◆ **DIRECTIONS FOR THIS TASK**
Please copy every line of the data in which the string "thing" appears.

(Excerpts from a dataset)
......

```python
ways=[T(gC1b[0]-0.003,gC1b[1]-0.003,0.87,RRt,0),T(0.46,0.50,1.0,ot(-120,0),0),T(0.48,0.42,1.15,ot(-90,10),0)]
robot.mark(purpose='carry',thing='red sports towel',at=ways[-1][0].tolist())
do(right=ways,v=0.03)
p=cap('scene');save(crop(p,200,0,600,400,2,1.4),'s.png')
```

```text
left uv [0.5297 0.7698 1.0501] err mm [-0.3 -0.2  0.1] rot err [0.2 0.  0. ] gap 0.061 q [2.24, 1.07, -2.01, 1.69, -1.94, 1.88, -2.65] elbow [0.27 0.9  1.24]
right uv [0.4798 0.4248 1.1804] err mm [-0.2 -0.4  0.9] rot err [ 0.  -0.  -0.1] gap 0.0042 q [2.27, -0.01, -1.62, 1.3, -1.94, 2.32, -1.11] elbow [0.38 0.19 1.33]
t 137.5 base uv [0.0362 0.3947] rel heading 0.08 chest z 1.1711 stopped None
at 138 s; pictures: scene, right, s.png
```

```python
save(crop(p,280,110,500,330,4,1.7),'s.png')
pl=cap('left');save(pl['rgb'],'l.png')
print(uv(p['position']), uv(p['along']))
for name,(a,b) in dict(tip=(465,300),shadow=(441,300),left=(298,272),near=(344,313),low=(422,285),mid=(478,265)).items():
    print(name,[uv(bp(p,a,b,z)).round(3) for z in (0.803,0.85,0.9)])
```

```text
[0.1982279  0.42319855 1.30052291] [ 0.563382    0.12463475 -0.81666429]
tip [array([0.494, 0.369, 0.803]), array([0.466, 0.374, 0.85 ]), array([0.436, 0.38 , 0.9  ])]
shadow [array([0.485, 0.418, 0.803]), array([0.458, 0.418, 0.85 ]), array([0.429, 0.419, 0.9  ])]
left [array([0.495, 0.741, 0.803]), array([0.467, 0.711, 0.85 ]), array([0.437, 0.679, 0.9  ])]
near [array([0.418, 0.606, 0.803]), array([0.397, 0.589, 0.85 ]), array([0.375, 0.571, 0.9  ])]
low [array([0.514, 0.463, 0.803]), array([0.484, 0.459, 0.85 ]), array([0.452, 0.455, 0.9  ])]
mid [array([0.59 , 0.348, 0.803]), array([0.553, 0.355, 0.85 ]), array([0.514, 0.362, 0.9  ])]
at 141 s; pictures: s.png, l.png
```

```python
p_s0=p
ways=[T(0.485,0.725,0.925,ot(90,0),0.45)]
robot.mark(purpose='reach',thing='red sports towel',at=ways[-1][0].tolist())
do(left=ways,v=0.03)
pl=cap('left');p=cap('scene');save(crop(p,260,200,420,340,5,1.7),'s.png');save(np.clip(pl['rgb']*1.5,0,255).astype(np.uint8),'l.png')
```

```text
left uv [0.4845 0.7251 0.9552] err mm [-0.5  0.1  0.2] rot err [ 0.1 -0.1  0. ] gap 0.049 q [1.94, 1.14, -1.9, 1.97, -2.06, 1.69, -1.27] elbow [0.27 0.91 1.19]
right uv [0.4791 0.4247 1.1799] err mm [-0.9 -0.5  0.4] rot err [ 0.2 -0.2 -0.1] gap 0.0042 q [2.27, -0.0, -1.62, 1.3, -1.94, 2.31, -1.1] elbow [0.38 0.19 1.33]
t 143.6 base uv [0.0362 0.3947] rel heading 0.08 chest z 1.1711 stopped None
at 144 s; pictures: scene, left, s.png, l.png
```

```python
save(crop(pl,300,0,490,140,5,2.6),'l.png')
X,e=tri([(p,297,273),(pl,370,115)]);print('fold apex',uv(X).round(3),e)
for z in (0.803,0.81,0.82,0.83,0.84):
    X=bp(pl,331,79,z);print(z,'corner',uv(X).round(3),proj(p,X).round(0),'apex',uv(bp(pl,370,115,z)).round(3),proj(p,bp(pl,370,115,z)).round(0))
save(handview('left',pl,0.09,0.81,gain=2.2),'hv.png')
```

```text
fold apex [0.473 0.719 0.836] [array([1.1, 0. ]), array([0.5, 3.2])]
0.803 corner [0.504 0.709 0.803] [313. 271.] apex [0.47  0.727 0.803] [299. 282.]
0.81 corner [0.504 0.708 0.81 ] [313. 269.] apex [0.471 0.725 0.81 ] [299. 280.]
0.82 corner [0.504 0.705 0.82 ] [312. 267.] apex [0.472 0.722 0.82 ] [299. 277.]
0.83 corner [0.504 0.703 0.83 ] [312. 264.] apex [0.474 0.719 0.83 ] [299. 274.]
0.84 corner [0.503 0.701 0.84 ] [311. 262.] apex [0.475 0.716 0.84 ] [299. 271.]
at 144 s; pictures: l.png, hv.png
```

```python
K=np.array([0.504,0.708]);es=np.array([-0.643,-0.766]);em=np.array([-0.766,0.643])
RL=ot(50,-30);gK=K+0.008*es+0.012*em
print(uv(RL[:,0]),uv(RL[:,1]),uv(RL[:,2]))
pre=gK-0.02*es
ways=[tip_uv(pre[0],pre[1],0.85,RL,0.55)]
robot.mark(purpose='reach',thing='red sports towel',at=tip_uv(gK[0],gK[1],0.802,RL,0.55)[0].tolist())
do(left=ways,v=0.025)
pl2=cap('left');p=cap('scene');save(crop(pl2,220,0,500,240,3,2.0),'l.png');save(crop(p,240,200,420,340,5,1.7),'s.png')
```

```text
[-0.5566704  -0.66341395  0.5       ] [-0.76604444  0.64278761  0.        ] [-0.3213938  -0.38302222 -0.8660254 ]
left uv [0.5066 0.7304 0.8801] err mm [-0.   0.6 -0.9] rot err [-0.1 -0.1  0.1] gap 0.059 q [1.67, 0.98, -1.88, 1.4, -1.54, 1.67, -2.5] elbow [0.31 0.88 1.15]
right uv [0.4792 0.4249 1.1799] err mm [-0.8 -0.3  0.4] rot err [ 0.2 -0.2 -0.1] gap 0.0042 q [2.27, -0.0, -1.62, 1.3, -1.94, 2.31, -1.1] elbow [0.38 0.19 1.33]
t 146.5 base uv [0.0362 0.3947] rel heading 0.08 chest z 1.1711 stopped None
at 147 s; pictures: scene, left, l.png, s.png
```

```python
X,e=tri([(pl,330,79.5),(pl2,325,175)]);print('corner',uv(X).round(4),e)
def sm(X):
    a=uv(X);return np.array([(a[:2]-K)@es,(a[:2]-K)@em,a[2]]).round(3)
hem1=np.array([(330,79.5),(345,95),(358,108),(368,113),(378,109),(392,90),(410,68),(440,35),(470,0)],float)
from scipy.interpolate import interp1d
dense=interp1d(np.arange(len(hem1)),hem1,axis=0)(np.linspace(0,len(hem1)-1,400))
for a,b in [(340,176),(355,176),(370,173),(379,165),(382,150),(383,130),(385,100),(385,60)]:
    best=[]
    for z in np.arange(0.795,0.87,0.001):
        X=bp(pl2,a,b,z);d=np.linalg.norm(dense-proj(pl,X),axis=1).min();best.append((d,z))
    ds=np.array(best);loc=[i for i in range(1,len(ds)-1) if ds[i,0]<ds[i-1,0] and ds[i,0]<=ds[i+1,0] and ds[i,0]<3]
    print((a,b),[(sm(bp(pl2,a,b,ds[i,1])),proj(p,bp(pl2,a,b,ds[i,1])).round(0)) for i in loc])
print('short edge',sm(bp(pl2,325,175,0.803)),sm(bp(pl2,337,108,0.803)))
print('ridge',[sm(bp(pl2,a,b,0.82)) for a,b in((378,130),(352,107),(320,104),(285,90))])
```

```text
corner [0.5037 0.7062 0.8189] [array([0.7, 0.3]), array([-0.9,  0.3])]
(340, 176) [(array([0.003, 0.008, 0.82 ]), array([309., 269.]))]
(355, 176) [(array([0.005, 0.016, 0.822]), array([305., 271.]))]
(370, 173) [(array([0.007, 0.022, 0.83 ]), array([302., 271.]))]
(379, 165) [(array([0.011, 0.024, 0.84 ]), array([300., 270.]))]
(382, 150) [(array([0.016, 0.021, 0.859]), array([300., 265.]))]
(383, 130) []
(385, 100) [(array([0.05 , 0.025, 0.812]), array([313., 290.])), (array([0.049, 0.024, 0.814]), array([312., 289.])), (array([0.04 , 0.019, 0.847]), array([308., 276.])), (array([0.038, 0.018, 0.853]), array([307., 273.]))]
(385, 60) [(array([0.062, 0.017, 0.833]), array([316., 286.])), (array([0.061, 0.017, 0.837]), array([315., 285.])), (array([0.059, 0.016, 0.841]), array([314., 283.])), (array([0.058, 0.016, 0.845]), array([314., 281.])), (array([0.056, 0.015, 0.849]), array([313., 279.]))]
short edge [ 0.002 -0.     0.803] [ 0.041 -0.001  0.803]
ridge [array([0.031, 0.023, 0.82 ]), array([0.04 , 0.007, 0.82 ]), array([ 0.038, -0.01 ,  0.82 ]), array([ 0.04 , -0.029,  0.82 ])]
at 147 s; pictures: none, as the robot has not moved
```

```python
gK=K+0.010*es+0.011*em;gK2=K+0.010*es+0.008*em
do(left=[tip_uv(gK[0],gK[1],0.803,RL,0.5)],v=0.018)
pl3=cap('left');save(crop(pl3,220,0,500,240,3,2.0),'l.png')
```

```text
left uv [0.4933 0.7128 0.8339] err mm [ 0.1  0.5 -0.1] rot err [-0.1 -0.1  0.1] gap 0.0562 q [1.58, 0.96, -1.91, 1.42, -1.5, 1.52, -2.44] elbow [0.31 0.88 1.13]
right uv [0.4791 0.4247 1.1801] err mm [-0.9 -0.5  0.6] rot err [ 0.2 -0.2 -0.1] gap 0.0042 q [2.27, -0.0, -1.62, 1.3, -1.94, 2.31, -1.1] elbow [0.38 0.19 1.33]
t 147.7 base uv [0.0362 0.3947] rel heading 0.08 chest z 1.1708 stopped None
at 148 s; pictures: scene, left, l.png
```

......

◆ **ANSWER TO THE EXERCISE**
robot.mark(purpose='carry',thing='red sports towel',at=ways[-1][0].tolist())
robot.mark(purpose='reach',thing='red sports towel',at=ways[-1][0].tolist())
robot.mark(purpose='reach',thing='red sports towel',at=tip_uv(gK[0],gK[1],0.802,RL,0.55)[0].tolist())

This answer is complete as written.